Bone marrow contains hematopoietic and MSCs, which are defined as plate-adhering, fibroblast-like cells possessing self-renewal ability with the capacity to differentiate into multiple mesenchymal cell lineages such as osteoblasts, chondrocytes, and adipocytes. MSCs are easily accessible and isolated from a variety of tissues such as adipose tissue, umbilical cord and umbilical cord blood, placental tissue, liver, spleen, testes, menstrual blood, amniotic fluid, pancreas and periosteum, and infant dental pulp (210). Under appropriate conditions, MSCs can differentiate into skeletal, cardiac muscle, lung, and liver cells and can migrate toward damaged tissues in an animal model of strokes and Parkinson's disease (29,69). MSCs also provide the advantage of minimizing immune reactions because cells can be derived from the respective patient. Furthermore, several human trials of MSCs have shown no adverse reactions to allogenic MSC transplants (52,123). Although the mechanisms are not clear, chemokine (C-X-C motif) receptor 4 (CXCR4), expressed on MSCs, can be navigated by a signal molecule, stromal cell-derived factor-1α (SDF-1α), which may direct MSCs to ischemic and degenerative lesions to repair injured tissues in the brain (9,121). Studies have shown that rat and human MSCs can differentiate into neuron-like cells and can enter mouse CNS (121,197). All these data suggested that cell therapy with MSCs for polyQ diseases may be feasible, easy, and most importantly there are no ethical problems. Transgenic animal studies show intravenous transplantation of hMSCs can indeed delay the onset as well as improve the motor function of SCA2 transgenic mice. Therefore, MSC transplantation trials in multiple system atrophy (112), Parkinson's disease (211), amyotrophic lateral sclerosis (127), and ischemic stroke (111) are with promising results.

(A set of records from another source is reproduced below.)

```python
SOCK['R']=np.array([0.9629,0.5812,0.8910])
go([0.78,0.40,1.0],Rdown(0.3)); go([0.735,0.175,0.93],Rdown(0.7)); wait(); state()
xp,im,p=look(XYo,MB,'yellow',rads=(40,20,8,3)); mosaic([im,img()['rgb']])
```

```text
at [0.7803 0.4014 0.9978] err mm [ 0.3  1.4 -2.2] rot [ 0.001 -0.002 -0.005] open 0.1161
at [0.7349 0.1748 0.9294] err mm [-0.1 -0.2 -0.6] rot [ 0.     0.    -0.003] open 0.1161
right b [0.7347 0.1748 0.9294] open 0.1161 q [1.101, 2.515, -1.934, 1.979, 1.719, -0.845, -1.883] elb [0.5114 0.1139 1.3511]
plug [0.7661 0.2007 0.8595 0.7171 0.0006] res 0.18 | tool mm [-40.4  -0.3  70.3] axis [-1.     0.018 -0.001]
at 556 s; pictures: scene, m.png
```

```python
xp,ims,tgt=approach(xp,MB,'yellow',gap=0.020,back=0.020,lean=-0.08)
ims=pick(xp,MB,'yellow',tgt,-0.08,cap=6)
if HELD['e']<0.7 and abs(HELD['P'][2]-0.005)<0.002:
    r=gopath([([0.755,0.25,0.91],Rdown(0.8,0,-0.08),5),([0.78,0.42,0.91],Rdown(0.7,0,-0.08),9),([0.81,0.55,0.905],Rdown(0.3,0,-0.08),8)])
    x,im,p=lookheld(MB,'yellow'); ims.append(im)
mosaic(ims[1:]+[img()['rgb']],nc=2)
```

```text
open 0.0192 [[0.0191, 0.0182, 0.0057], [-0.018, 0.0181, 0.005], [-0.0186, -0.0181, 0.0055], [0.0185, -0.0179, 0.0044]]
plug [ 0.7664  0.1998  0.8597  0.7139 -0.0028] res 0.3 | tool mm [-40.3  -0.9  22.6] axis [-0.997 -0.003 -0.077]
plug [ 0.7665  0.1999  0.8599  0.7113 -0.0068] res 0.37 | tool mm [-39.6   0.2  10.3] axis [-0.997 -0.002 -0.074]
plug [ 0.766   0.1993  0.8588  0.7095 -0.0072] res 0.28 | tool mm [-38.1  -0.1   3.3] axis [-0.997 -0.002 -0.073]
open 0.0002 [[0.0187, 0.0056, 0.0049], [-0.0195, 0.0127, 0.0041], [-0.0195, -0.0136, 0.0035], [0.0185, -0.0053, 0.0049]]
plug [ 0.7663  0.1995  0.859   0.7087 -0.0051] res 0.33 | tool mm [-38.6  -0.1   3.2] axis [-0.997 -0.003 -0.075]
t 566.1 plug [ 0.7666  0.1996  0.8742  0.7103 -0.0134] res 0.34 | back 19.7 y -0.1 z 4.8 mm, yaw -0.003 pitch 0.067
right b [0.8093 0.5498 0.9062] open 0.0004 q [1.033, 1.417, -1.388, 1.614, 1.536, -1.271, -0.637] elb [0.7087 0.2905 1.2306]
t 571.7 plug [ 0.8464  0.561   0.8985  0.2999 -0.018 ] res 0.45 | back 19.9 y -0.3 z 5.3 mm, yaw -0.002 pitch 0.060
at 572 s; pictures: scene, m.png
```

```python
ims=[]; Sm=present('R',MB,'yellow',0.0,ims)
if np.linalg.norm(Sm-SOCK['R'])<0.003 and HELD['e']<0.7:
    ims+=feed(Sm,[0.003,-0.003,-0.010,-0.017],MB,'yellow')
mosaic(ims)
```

Induced Pluripotent Stem Cells (iPSCs)

iPSCs are generated from skin fibroblasts through the activation of a combination of genes that are capable of dedifferentiating the fibroblasts into a pluripotent cell (231) and neural lineages (212). iPSCs can be generated from animals, humans, and patients with diseases, such as amyotrophic lateral sclerosis (38), spinal muscular atrophy (45), and Parkinson's disease (187), polyQ diseases including HD, SCA3, and SBMA (99,141,146,177). Therefore, human iPSCs have emerged as a useful tool for research into the pathogenesis of many diseases and developing new therapeutic strategies. There are two studies that reported the generation and characterization of iPSC-derived models for HD and the genetic correction of a disease-causing CAG repeat expansion mutation in iPSCs from individuals with HD (3,203), supporting that the transplantation of iPSC-derived neurons with normal or better functional activity to patients with polyQ diseases is going to become an option of total cure.

Others

Umbilical cord blood (UCB) is another source of hematopoietic and nonhematopoietic stem cells. Human UCB (hUCB) stem cells can be induced to differentiate into neuron-like cells, astrocytes, and oligodendrocytes by the treatment of retinoic acid (RA) (86). Human embryonic germ (hEG) cells, derived from primordial germ cells in the gonadal ridge of first-trimester embryos (178,208), can replace the damaged neurons and oligodendrocytes in the forebrain of neonatal mice (133), and their neural progenitors are capable of robust and long-term growth. However, the low efficiency, limited proliferation rate, and difficult control of differentiation may restrain the use of hEG cells (178). Although there are still numerous obstacles to overcome before clinical application of cell therapy in patients with these degenerative neurological diseases, a Phase I clinical trial confirmed that MSC transplantation into the spinal cord of ALS patients is safe (127), suggesting that, in theory, stem cell therapy can indeed restore or preserve brain function by replacing and protecting neurons, but it is still uncertain which stem cells are most suitable as cellular grafts. Also, it is not clear how and what factors fully control the differentiation, survival, and maturation of stem cells in the recipient's degenerative brain. A well-designed protocol, clearly indicating which stem cells and growth factors and timing is necessary for effective cell transplant therapy for treating degenerative diseases.